Meditation helps calm veterans’ PTSD
By Tom Corwin, Staff Writer, Friday, Jan. 15, 2016
It is the standard alarm on an iPhone, but when Sgt. Nathan Meisner hears it, he is drawn back to the base where he served in Basra, Iraq.
“It sounds just like the alarm when missiles or mortars are being shot into the base,” he said. Meisner suffers from anxiety and post-traumatic stress disorder and is being treated at Dwight D. Eisenhower Army Medical Center. He has received an unusual intervention for a military hospital: Transcendental Meditation.
Researchers at Eisenhower and at the Medical College of Georgia at Augusta University recently published a study that showed that those suffering from PTSD did better on managing their symptoms and medication use than those who did not follow the practice.
Of those service members who chose the meditation, 84 percent stabilized, reduced or even stopped their medication use versus 59 percent of those who did not follow the practice. About 11 percent who meditated did increase their medication use versus 40.5 percent who did not practice the meditation.
The response has varied and depends in part on how dedicated the patient is to practicing it, but for some there have been dramatic responses where they have given up their medication altogether, said Dr. John L. Rigg, the director of the traumatic brain injury clinic at Eisenhower.
“To see these people really transforming their lives through the meditative techniques is really phenomenal,” he said.
The technique was recommended to Rigg by a friend, former Kansas City Royals shortstop and second baseman Buddy Biancalana, who put him in touch with the David Lynch Foundation, who got him in touch with Dr. Vernon Barnes at the Georgia Prevention Institute at AU.
Barnes, who has been teaching the technique since 1974, had previously done a study showing that teens with pre-hypertension who practiced the meditative technique lowered their blood pressures, and a similar effect might be happening in the soldiers, he said.
The techniques help them calm the mind, and “because the body and mind are very intimately connected, the body responds to that and blood pressure drops,” he said.
“There are many biochemical changes as well that have been shown by previous research, such as stress hormone levels decreasing, and there’s also changes that take place in the electrical activity of the brain and many other physiological changes that take place,” Barnes said.
In this type of chronic stress the soldiers are experiencing from PTSD, there is a “hyperactivation” of the sympathetic nervous system, or the fight or flight response, that leads to that overreaction, Barnes said. Rigg calls it the “animal instinctual reactive survival brain” that is always the fastest to respond.
“Your fight or flight (response) will kick in before you assess what is actually going down,” he said. “That’s magnified a thousand times in a soldier who has been in an environment where somebody is trying to kill him on a daily basis. If they can be clear enough to know that is a reaction not an action, their animal brain is going first, then they can get in touch with that human intelligent brain.”
For Meisner, the problem stems back to his first tour in Iraq from 2009 to 2010 when he worked alone overnight manning a satellite terminal on the back of a Humvee and there were regular attacks on the base.
“It was more than gunfire, it was the mortars and (rocket-propelled grenades) and stuff coming into the base,” he said. Meisner worried that if he were hit no one would find him until the next morning.Then, there was the adjustment coming back.
“I went from a really secluded area where basically I just had to worry about myself and what’s going on around me and there weren’t people (around) to back to the United States, where there are people everywhere and commotion all the time,” Meisner said.
Crowded places such as grocery stores and movie theaters bothered him, and even little things like the phone alarm would set him off. But after years of taking anti-anxiety medication and feeling drained of energy all the time, he signed up for the meditation even though he didn’t consider himself the type to do that kind of thing.
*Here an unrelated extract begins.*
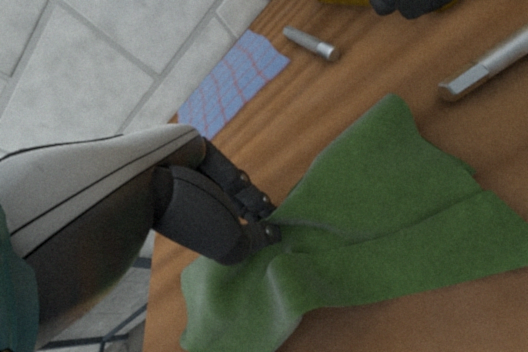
Those kinds of “mind-body medicine” techniques the clinic offers, which also include yoga and other stress reduction techniques, take some adjustment for tough-minded military people, Rigg said.
“You’ve got to get buy-in,” he said. “It is very non-traditional military-type treatment.”
But the response in the clinic to approaches that don’t rely on drugs has been “very positive,” Rigg said. The Department of Defense is funding a randomized clinical control trial at the San Diego Veterans Healthcare System to compare the technique to exposure therapy and education. It could take something like that to convince the military to offer the meditation technique more widely.
The current study, published in the journal Military Medicine, involved only 74 patients and was a retrospective chart review, Barnes said.
“It points to a compelling finding, but those findings need to verified in a large clinical trial,” he said.
If validated by the military, Barnes said he could see how it would be useful to teach it to soldiers before deployment.
“This may hopefully prevent a lot of problems coming back from deployment,” he said. “We know there is a very high suicide rate among the soldiers. It is alarming, actually. I think it would be a good idea for these techniques to be taught in basic training.”
Meisner, who will be medically discharged Jan. 20, said he has been using the techniques for about six months and it is helping him to not overreact and take a pause before responding.
“I can calm myself and know what is the best decision rather than acting immediately,” he said. “I’m less irritable. It provides me a sense of relaxation that carries on throughout the day.”